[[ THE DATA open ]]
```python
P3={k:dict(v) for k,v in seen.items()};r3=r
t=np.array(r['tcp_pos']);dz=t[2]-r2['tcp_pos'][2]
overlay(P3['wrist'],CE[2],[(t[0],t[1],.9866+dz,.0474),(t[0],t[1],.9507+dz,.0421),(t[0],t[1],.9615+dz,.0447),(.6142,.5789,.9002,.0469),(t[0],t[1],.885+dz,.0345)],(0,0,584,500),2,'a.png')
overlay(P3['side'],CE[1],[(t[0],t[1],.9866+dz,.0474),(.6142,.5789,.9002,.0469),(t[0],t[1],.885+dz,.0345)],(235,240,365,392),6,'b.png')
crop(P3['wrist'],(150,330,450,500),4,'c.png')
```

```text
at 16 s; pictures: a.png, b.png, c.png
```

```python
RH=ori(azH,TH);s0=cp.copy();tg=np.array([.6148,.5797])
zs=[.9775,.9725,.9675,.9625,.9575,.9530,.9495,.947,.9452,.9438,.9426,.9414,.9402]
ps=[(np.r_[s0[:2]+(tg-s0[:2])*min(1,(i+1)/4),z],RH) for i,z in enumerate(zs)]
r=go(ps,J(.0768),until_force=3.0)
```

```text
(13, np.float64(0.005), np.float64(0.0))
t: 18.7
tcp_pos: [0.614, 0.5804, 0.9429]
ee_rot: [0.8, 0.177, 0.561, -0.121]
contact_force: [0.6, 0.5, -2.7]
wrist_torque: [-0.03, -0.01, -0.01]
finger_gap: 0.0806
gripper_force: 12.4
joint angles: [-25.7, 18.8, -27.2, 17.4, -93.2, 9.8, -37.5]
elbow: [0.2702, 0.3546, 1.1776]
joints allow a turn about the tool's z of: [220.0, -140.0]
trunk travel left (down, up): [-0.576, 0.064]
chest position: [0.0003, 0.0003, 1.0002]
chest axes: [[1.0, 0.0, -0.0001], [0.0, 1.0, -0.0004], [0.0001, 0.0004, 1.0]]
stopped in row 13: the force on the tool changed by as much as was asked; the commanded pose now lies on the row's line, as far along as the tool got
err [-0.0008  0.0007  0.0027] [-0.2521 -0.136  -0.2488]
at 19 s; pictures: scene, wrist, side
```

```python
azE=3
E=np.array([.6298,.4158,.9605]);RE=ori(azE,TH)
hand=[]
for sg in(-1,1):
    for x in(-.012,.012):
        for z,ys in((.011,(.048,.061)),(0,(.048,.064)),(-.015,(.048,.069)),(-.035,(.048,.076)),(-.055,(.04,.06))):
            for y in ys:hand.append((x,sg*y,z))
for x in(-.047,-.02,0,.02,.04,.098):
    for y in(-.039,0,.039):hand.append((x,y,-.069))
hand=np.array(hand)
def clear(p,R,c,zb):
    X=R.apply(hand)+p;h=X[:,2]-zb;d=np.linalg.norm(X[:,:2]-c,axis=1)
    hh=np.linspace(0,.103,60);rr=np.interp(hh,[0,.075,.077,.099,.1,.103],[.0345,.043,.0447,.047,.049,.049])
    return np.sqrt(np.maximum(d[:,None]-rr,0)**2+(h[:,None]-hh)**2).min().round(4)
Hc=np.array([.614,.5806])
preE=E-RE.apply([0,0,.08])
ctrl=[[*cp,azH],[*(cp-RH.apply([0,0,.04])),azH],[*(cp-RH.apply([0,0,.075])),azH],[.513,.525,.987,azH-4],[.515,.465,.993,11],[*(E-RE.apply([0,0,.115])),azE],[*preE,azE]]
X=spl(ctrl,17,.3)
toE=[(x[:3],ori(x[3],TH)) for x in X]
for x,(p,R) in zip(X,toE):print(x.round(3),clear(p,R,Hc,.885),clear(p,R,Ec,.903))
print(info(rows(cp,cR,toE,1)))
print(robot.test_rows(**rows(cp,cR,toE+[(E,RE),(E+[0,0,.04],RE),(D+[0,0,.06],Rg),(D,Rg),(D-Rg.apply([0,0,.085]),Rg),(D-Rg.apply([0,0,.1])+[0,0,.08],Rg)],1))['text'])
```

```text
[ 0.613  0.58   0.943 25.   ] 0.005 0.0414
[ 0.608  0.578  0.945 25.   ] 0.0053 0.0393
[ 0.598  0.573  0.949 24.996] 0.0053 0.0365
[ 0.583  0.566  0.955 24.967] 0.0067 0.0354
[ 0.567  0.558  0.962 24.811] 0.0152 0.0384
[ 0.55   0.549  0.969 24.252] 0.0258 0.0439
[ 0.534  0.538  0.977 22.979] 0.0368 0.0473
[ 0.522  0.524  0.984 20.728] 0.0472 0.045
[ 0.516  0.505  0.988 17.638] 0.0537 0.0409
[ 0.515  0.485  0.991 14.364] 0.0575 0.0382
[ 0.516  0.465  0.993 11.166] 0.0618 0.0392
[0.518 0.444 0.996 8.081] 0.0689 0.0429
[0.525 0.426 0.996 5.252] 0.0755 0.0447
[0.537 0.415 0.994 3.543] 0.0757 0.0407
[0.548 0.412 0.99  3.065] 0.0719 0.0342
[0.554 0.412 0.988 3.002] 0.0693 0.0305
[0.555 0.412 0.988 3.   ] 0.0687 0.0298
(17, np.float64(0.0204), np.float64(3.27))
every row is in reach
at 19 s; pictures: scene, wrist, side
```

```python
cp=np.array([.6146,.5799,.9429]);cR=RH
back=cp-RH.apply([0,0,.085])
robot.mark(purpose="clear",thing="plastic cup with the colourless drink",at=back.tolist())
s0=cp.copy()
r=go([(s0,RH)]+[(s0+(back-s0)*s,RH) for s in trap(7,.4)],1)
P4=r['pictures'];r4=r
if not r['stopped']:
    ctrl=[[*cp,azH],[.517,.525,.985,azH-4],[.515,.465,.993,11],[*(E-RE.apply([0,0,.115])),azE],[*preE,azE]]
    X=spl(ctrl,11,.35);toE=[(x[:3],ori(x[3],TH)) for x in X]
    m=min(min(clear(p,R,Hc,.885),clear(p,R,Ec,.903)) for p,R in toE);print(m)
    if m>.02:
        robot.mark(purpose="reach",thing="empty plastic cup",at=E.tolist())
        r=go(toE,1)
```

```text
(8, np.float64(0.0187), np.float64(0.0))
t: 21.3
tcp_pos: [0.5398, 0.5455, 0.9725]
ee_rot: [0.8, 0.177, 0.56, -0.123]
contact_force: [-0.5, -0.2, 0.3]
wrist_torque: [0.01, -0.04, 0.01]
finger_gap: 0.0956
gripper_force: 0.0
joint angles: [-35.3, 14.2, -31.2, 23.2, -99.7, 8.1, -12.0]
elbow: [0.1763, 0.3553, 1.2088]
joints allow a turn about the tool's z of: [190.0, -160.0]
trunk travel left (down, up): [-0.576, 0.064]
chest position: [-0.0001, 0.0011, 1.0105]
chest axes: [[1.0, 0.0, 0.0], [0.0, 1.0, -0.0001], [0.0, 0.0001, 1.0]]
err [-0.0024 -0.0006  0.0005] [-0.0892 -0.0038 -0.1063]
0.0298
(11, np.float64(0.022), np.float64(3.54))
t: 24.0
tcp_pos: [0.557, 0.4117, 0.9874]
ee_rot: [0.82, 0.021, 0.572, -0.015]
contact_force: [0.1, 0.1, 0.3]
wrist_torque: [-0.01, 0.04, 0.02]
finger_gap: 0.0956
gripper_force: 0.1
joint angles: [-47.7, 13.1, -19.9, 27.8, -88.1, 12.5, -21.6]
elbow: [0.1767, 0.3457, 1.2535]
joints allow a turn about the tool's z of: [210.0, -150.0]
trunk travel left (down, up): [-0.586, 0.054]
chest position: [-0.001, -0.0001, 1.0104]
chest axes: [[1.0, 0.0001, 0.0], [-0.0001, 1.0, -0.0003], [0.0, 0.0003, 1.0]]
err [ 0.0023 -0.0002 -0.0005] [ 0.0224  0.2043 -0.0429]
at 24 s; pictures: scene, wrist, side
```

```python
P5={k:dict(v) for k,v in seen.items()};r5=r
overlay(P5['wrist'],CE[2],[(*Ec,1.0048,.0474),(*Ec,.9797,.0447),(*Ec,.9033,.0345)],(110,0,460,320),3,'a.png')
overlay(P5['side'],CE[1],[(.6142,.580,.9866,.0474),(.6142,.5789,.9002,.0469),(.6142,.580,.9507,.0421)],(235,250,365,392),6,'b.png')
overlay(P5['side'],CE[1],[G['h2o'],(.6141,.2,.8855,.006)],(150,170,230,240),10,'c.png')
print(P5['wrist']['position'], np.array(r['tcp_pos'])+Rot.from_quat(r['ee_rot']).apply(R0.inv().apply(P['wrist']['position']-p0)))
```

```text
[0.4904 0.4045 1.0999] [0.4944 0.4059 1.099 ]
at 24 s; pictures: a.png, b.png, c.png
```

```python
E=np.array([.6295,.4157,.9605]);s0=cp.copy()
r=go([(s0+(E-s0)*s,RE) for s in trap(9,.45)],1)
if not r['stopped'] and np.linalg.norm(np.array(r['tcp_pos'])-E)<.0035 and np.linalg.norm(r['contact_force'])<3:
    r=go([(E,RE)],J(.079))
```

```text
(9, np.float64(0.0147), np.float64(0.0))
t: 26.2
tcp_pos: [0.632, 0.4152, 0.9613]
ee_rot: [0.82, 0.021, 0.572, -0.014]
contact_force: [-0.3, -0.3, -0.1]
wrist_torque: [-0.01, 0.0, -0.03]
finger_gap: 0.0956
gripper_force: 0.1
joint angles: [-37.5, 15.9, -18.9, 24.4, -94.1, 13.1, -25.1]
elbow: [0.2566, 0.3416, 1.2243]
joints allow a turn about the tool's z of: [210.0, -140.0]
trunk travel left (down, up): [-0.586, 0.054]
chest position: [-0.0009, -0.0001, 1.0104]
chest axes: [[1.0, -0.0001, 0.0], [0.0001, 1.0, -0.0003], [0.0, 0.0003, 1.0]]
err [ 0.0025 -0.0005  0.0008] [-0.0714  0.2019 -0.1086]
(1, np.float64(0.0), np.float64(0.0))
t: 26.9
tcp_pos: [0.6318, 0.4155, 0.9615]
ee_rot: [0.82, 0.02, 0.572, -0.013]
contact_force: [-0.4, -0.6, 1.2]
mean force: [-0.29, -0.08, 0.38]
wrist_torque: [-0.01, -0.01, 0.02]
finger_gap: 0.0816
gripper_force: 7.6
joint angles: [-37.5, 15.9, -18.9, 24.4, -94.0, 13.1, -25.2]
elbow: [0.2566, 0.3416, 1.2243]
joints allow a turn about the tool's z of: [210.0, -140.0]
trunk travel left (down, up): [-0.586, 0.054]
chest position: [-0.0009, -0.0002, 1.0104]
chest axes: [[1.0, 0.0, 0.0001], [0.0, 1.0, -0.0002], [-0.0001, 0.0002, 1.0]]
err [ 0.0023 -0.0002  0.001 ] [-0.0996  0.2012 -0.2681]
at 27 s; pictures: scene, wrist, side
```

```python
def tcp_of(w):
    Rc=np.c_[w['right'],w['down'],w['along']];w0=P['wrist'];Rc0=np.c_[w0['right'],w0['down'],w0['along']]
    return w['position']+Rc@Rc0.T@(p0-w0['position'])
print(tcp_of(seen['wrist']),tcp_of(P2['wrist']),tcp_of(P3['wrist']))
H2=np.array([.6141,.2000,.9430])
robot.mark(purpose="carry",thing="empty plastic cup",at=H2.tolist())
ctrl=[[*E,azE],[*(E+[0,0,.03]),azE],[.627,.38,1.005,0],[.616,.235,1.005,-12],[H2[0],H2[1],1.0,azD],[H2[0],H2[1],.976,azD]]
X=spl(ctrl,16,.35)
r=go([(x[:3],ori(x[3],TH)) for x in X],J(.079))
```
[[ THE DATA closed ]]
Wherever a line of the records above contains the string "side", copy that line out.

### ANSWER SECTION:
overlay(P3['side'],CE[1],[(t[0],t[1],.9866+dz,.0474),(.6142,.5789,.9002,.0469),(t[0],t[1],.885+dz,.0345)],(235,240,365,392),6,'b.png')
at 19 s; pictures: scene, wrist, side
at 19 s; pictures: scene, wrist, side
at 24 s; pictures: scene, wrist, side
overlay(P5['side'],CE[1],[(.6142,.580,.9866,.0474),(.6142,.5789,.9002,.0469),(.6142,.580,.9507,.0421)],(235,250,365,392),6,'b.png')
overlay(P5['side'],CE[1],[G['h2o'],(.6141,.2,.8855,.006)],(150,170,230,240),10,'c.png')
at 27 s; pictures: scene, wrist, side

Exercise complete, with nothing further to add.